Après des manoeuvres militaires conjointes avec la Russie qui eurent lieu en octobre dernier sur le sol égyptien, après le soutien de la position russe quant à Alep au Conseil de sécurité de l’ONU, l’Egypte serait entré en guerre aux côtés de Damas rapportent des médias orientaux.  Le site Debka, proche des milieux de renseignement de l’armée israélienne. dit détenir les informations selon lesquelles des dizaines de pilotes égyptiens ont été expédiés dans une base aérienne de l’armée à Hama pour aider le gouvernement syrien dans sa lutte contre les terroristes.

« Les pilotes égyptiens volent à bord des hélicoptères russes déployés dans la base aérienne de Hama. La plupart de ces pilotes ont été entraînés, fin 2015, pour apprendre comment piloter ces hélicoptères. » Lire l’article

Aussi, le journal libanais As-Safir croit savoir que des avions de chasse égyptiens sont arrivés sur la base aérienne de Hama (Syrie).

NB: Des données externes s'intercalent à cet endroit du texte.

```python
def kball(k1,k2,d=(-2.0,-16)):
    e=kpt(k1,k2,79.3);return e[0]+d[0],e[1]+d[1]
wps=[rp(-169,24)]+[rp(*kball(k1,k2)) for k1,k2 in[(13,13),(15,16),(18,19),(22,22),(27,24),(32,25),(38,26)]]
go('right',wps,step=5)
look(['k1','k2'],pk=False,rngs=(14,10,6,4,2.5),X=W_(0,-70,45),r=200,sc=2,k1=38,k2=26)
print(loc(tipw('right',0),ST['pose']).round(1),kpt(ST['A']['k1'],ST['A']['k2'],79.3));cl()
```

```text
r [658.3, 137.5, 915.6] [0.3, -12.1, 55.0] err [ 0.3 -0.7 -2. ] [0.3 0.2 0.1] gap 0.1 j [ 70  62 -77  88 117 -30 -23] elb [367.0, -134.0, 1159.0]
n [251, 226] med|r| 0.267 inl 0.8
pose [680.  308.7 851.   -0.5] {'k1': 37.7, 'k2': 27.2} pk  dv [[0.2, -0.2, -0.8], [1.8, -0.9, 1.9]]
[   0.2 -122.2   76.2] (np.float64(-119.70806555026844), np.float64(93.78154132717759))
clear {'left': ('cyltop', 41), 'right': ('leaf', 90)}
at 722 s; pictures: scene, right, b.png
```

Probable, car le mois dernier, des conseillers militaires égyptiens avaient participé à des exercices conjoints sur la base aérienne T-4 à l’est de Homs.

Engagé dans un combat interne contre les Frères Musulmans, le président Abdel Fattah Al-Sissi cherche dorénavant à déployer sa politique étrangère contre les groupes islamistes armés soutenus par l’Arabie Séoudite et l’Occident, dans un renversement d’alliances suscitant l’ire de Riyad. 

Les pierres d’achoppement ne manquent pas entre les deux géants orientaux : le rejet début novembre par Le Caire de la rétrocession à l’Arabie séoudite de Tiran et Snafir, deux îles situées sur la Mer Rouge sous contrôle égyptien, le refus de l’Egypte de participer à la coalition au Yémen, son refus d’appuyer les résolutions saoudiennes à l’ONU. On peut aussi ajouter le silence approbateur du Caire quant à la loi américaine Jasta autorisant des poursuites pour terrorisme contre l’Arabie…

 Riyad vient de suspendre, jusqu’à nouvel ordre, un accord prévoyant l’approvisionnement de l’Égypte en produits pétroliers raffinés via le géant saoudien Aramco pendant 5 ans pour un montant de 23 milliards de dollars.

Tout cela mis en perspective, on comprend que le théâtre syrien est le révélateur de la nouvelle multipolarité géopolitique : l’axe Moscou-Le Caire-Damas-Téhéran versus l’axe Washington-Bruxelles-Riyad. Si l’administration Trump cesse prochainement de soutenir les rebelles salafistes dominant le Haut comité des négociations (HCN) , et si l’Armée syrienne termine la reconquête de la « Syrie utile », il est à prévoir un net décrochage de l’Arabie Séoudite dans son influence régionale.